Prague, 9 April 2004 (RFE/RL) -- Uzbekistan's prosecutor-general said today he has evidence of a link between the Al-Qaeda network and the recent wave of violence in Uzbekistan.

Rashid Kadyrov told reporters in Tashkent that among 45 people charged in connection with last week's attacks, a number "were prepared and trained by Arab instructors who were in turn trained in Al-Qaeda camps."

"Some of the detained individuals have testified that they were trained in terrorist camps by Arab instructors who had previously trained Al-Qaeda militants," Kadyrov said.
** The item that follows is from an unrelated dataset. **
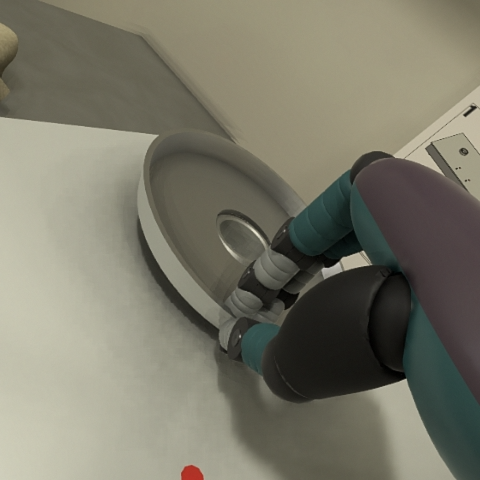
The Uzbek government now believes a group called "Jamiat" (“Society”) was responsible for planning and carrying out the attacks.
Today's press conference was the most detailed briefing to date on last week's violence, which led to at least 47 deaths, including 33 alleged radicals and 10 policemen, in four days of attacks. Kadyrov's claims could not be independently confirmed.

Kadyrov said a total of 412 people have been brought in for questioning and investigators have seized a large number of weapons from some of those charged in the attacks.

He said the Uzbek government now believes a group called "Jamiat" (“Society”) was responsible for planning and carrying out the attacks. He said Jamiat has been active in the Tashkent and Bukhara areas since 2000.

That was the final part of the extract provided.